Contudo, a profundidade e a seriedade que o tema exige parecem estar ausentes do atual debate eleitoral. A dois meses das eleições, a campanha tem sido marcada por discussões superficiais, planos de governo genéricos e uma forte tendência à polarização, que muitas vezes sufoca debates mais complexos e essenciais. Assuntos de extrema relevância para a população, como o financiamento do SUS e a posição do Brasil em organismos internacionais de saúde, acabam relegados a segundo plano, em detrimento de pautas que geram mais engajamento em um ambiente de confronto.

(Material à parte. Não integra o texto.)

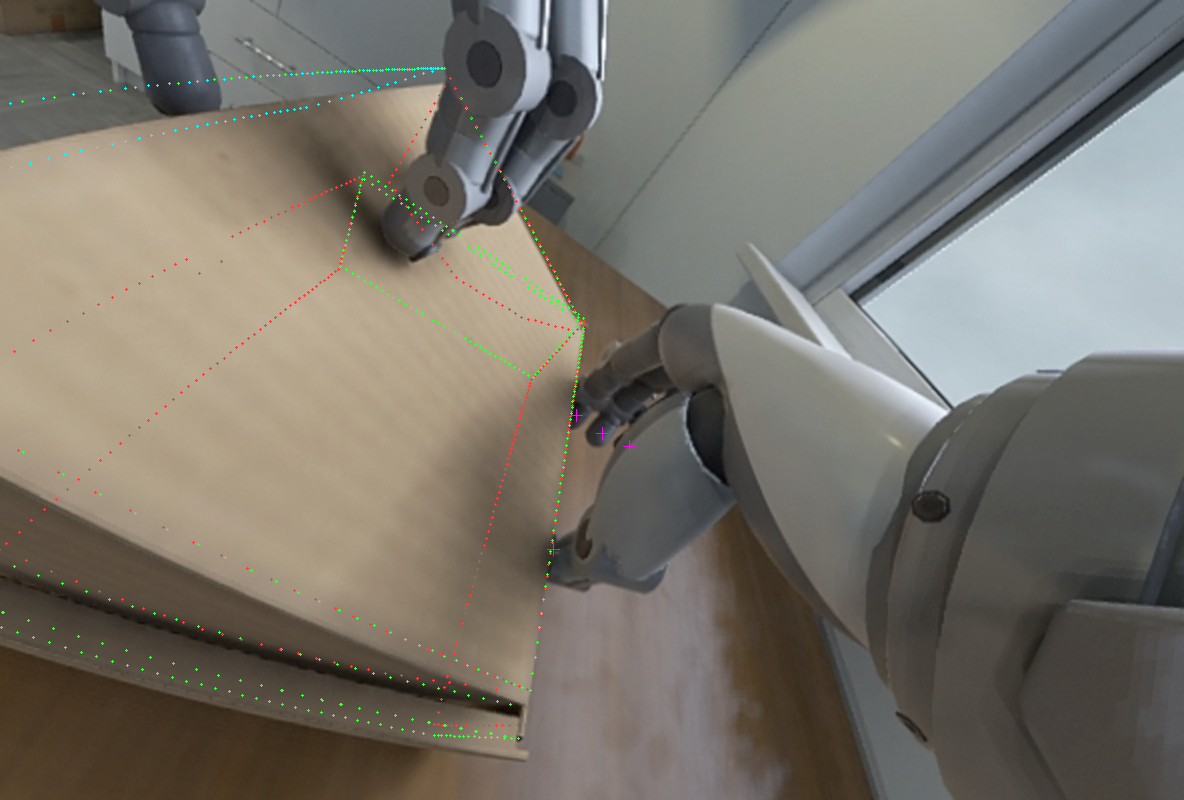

Essa falta de aprofundamento dificulta que o eleitorado tome decisões informadas. Sem propostas claras e sem um debate franco sobre os prós e contras da permanência na OMS, os brasileiros são levados a votar sem conhecer as implicações de uma eventual mudança de rota. Essa lacuna informativa representa um risco para a continuidade das políticas de saúde pública e para a posição do Brasil no cenário mundial.
A necessidade de clareza e compromisso: o voto no escuro e suas consequências
A ausência de um compromisso público e detalhado por parte dos candidatos sobre a permanência do Brasil na OMS é um ponto crítico que merece atenção especial. Em um cenário eleitoral, a clareza nas propostas e a definição de compromissos são essenciais para que os eleitores possam avaliar as opções e fazer escolhas conscientes. Quando temas de alta relevância para a nação ficam em aberto, o resultado é um “voto no escuro”, onde o eleitor não tem a garantia de que suas expectativas serão atendidas.
No caso da OMS, a indefinição sobre a posição de um candidato pode ter implicações significativas. Se um governante, eleito sob uma plataforma que não esclarece seu posicionamento sobre a organização, decidir pela desfiliação, a sociedade civil e os órgãos de controle terão pouca margem para reagir ou influenciar a decisão, pois nenhum compromisso prévio foi assumido. Isso abre espaço para ações que podem ser irreversíveis e prejudiciais para o país.
É imperativo que os candidatos, especialmente aqueles com maior probabilidade de disputa, apresentem propostas concretas e transparentes sobre a política externa e a atuação do Brasil em organismos internacionais como a OMS. A população tem o direito de saber se seus representantes pretendem fortalecer ou enfraquecer a cooperação internacional em saúde, e quais são os planos para o futuro do país nesse setor vital. A democracia se fortalece com informação e com a possibilidade de cobrança posterior, algo que se torna inviável na ausência de compromissos claros.
O futuro da saúde global e o papel do Brasil: um chamado à reflexão
A discussão sobre a OMS e a posição do Brasil em relação a ela é mais do que uma mera disputa política; trata-se de definir o futuro da saúde pública em um mundo cada vez mais interconectado. Pandemias e crises sanitárias não respeitam fronteiras, e a cooperação internacional é a ferramenta mais eficaz para enfrentá-las.
A saída de um país como o Brasil, com sua vasta experiência e capacidade técnica, do principal órgão de coordenação sanitária global, enfraqueceria não apenas a própria OMS, mas também a capacidade coletiva de resposta a futuras ameaças. O legado de Marcolino Candau e a força do SUS no cenário internacional seriam postos em xeque por uma decisão que priorizaria discursos ideológicos em detrimento da saúde e da segurança globais.
Diante deste cenário, é fundamental que o debate eleitoral se aprofunde, que os candidatos apresentem suas propostas de forma clara e que a sociedade civil se mobilize para exigir respostas sobre um tema que afeta a todos. A responsabilidade de construir um futuro mais seguro e saudável para o Brasil e para o mundo passa, inevitavelmente, por uma definição estratégica e consciente sobre nosso papel na Organização Mundial da Saúde.